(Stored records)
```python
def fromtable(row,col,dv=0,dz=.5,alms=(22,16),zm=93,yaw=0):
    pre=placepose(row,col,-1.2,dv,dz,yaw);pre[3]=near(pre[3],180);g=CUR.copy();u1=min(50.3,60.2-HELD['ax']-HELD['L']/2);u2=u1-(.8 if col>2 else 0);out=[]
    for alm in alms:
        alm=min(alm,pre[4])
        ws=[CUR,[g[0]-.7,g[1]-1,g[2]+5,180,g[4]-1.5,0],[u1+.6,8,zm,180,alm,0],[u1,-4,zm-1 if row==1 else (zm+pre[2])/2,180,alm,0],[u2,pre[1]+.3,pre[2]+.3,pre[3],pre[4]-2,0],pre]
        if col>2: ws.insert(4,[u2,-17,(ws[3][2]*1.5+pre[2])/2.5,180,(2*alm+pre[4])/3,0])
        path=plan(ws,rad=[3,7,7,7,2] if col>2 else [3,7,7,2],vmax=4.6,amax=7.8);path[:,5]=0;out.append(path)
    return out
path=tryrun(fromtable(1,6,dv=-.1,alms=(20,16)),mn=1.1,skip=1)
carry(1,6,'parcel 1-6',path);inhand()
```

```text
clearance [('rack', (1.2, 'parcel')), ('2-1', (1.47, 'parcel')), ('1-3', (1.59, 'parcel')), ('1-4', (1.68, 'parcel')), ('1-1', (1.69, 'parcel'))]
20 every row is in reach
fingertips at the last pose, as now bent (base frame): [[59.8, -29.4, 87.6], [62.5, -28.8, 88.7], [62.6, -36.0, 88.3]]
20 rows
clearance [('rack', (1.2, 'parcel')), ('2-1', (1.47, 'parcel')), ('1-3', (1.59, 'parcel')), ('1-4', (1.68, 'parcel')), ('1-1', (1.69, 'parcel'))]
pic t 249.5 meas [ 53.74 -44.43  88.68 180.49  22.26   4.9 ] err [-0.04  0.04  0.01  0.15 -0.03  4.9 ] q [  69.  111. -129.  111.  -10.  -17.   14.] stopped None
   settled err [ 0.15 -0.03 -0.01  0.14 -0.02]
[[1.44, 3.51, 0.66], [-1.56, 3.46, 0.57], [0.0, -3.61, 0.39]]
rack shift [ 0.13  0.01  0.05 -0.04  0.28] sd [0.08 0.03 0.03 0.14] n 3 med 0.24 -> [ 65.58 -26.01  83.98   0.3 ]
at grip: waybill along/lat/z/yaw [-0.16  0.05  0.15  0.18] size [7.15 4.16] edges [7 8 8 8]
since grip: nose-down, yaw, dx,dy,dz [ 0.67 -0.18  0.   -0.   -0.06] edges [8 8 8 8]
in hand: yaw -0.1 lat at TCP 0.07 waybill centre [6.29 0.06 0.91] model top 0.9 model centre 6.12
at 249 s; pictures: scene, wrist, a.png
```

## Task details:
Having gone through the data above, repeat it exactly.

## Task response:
```python
def fromtable(row,col,dv=0,dz=.5,alms=(22,16),zm=93,yaw=0):
    pre=placepose(row,col,-1.2,dv,dz,yaw);pre[3]=near(pre[3],180);g=CUR.copy();u1=min(50.3,60.2-HELD['ax']-HELD['L']/2);u2=u1-(.8 if col>2 else 0);out=[]
    for alm in alms:
        alm=min(alm,pre[4])
        ws=[CUR,[g[0]-.7,g[1]-1,g[2]+5,180,g[4]-1.5,0],[u1+.6,8,zm,180,alm,0],[u1,-4,zm-1 if row==1 else (zm+pre[2])/2,180,alm,0],[u2,pre[1]+.3,pre[2]+.3,pre[3],pre[4]-2,0],pre]
        if col>2: ws.insert(4,[u2,-17,(ws[3][2]*1.5+pre[2])/2.5,180,(2*alm+pre[4])/3,0])
        path=plan(ws,rad=[3,7,7,7,2] if col>2 else [3,7,7,2],vmax=4.6,amax=7.8);path[:,5]=0;out.append(path)
    return out
path=tryrun(fromtable(1,6,dv=-.1,alms=(20,16)),mn=1.1,skip=1)
carry(1,6,'parcel 1-6',path);inhand()
```

```text
clearance [('rack', (1.2, 'parcel')), ('2-1', (1.47, 'parcel')), ('1-3', (1.59, 'parcel')), ('1-4', (1.68, 'parcel')), ('1-1', (1.69, 'parcel'))]
20 every row is in reach
fingertips at the last pose, as now bent (base frame): [[59.8, -29.4, 87.6], [62.5, -28.8, 88.7], [62.6, -36.0, 88.3]]
20 rows
clearance [('rack', (1.2, 'parcel')), ('2-1', (1.47, 'parcel')), ('1-3', (1.59, 'parcel')), ('1-4', (1.68, 'parcel')), ('1-1', (1.69, 'parcel'))]
pic t 249.5 meas [ 53.74 -44.43  88.68 180.49  22.26   4.9 ] err [-0.04  0.04  0.01  0.15 -0.03  4.9 ] q [  69.  111. -129.  111.  -10.  -17.   14.] stopped None
   settled err [ 0.15 -0.03 -0.01  0.14 -0.02]
[[1.44, 3.51, 0.66], [-1.56, 3.46, 0.57], [0.0, -3.61, 0.39]]
rack shift [ 0.13  0.01  0.05 -0.04  0.28] sd [0.08 0.03 0.03 0.14] n 3 med 0.24 -> [ 65.58 -26.01  83.98   0.3 ]
at grip: waybill along/lat/z/yaw [-0.16  0.05  0.15  0.18] size [7.15 4.16] edges [7 8 8 8]
since grip: nose-down, yaw, dx,dy,dz [ 0.67 -0.18  0.   -0.   -0.06] edges [8 8 8 8]
in hand: yaw -0.1 lat at TCP 0.07 waybill centre [6.29 0.06 0.91] model top 0.9 model centre 6.12
at 249 s; pictures: scene, wrist, a.png
```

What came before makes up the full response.